DPLH has not provided evidence that Ingram was grossly negligent. Gross negligence is "an intentional failure to perform a manifest duty in reckless disregard of the consequences as affecting life or property of another, and also implies a thoughtless disregard of the consequences without the exertion of any effort to avoid them." Barbre v. Pope, 402 Md. 157, 187, 935 A.2d 699, 717 (2007). "Stated conversely, a wrongdoer is guilty of gross negligence or acts wantonly and willfully only if he inflicts injury intentionally or is so utterly indifferent to the rights of other that he acts as if such rights did not exist." Id.

DPLH has not alleged or presented evidence that Ingram intentionally or recklessly disbursed the escrowed funds in violation of the agreement. The emails from Ingram to DPLH's counsel suggest that he misunderstood the nature of the agreement, which he honestly (if unreasonably) believed permitted him to disburse the funds to Jones at Jones's request. Although these actions establish negligence, they do not establish gross negligence.

Accordingly, the motion for partial summary judgment on Court Four against Ingram will be granted on DPLH's negligence claim but denied on its gross negligence claim.

b. Ingram & Associates

The doctrine of agency by estoppel applies to tort claims. See Debbas v. Nelson, 389 Md. 364, 385, 885 A.2d 802, 815 (2005). "One who represents that another is his . . . agent and thereby causes a third person justifiably to rely upon the care or skill of such apparent agent is subject to liability to the third person for harm caused by the lack of care or skill of the one appearing to be a[n] . . . agent as if he were such." Id. As discussed above, Ingram & Associates has not opposed DPLH's evidence of apparent authority with evidence that would permit a reasonable jury to find that Ingram did not act as its apparent agent. Ingram & Associates is thus liable for the harm Ingram caused DPLH. Accordingly, DPLH's motion for partial summary judgment on Count Four will be granted as to Ingram & Associates.

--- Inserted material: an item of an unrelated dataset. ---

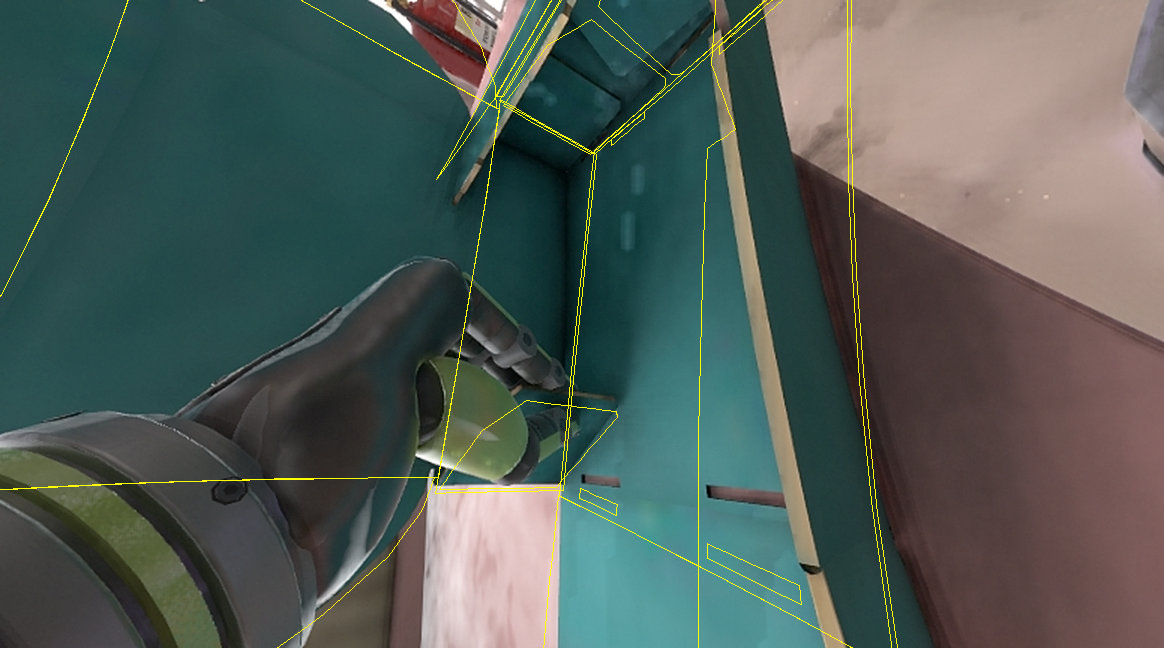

B. Ingram and Ingram PLLC's Motion to Implead Jones Under Rule 14(a), a defendant, as a third-party plaintiff, may bring suit against another party for all or part of the plaintiff's claim against the third-party plaintiff." Fed. R. Civ. P. 14(a). If the third-party plaintiff files the third-party complaint more than 14 days after serving the original answer, leave of court must be obtained. Id. The decision whether to grant leave is committed to the sound discretion of the Court. DTM Research, LLC v. AT&T Corp., 179 F.R.D. 161, 162 (D. Md. 1998). In exercising this discretion, the Court balances the interest in promoting efficiency by trying related claims together against the danger of delay or complication in the underlying case. See id.

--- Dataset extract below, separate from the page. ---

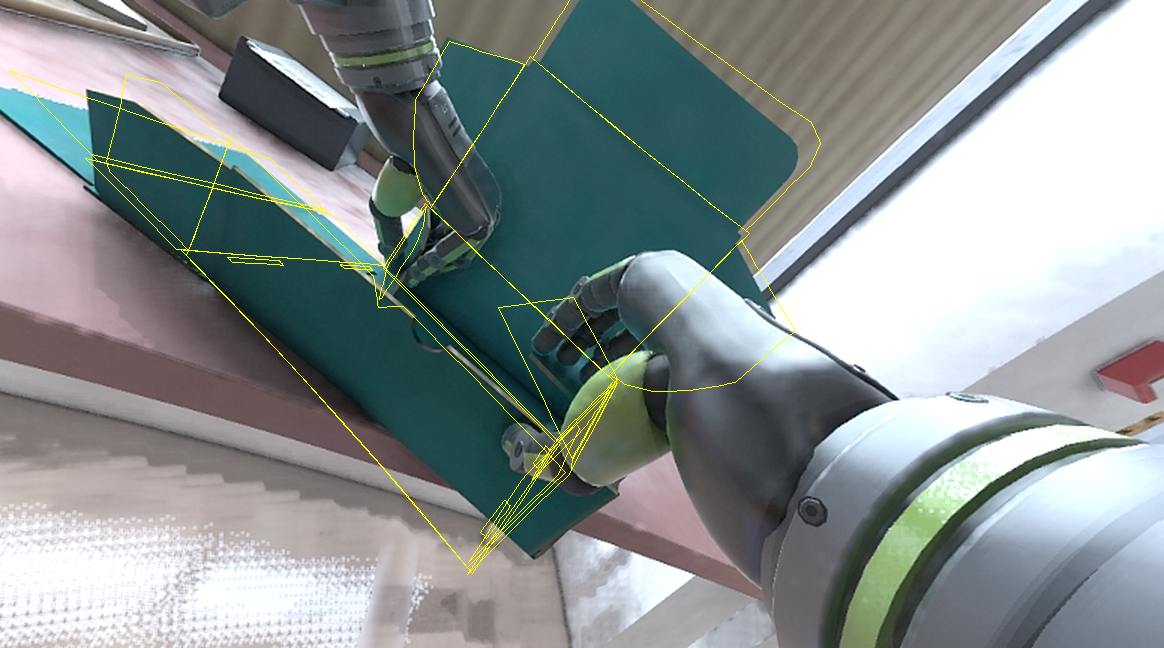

Ingram and Ingram PLLC's answers were served on DPLH on September 29, 2009. Paper Nos. 8, 9. Their motion to implead was filed on November 16, 2009. Paper No. 20. Thus, they require leave of Court to implead Jones. Disposing of Ingram and Ingram PLLC's claims against Jones would promote efficiency by resolving, in one case, the liability for the loss of DPLH's deposit. Given that this decision resolves only DPLH's motion for summary judgment on liability, the case will proceed. Any additional delay that will come from impleading Jones will likely be insubstantial, and would be outweighed by the economy that would be gained. Accordingly, Ingram and Ingram PLLC's motion to implead will be granted.

III. Conclusion

For the reasons stated above, DPLH's motion for partial summary judgment will be granted in part and denied in part, and Ingram and Ingram PLLC's motion to implead will be granted.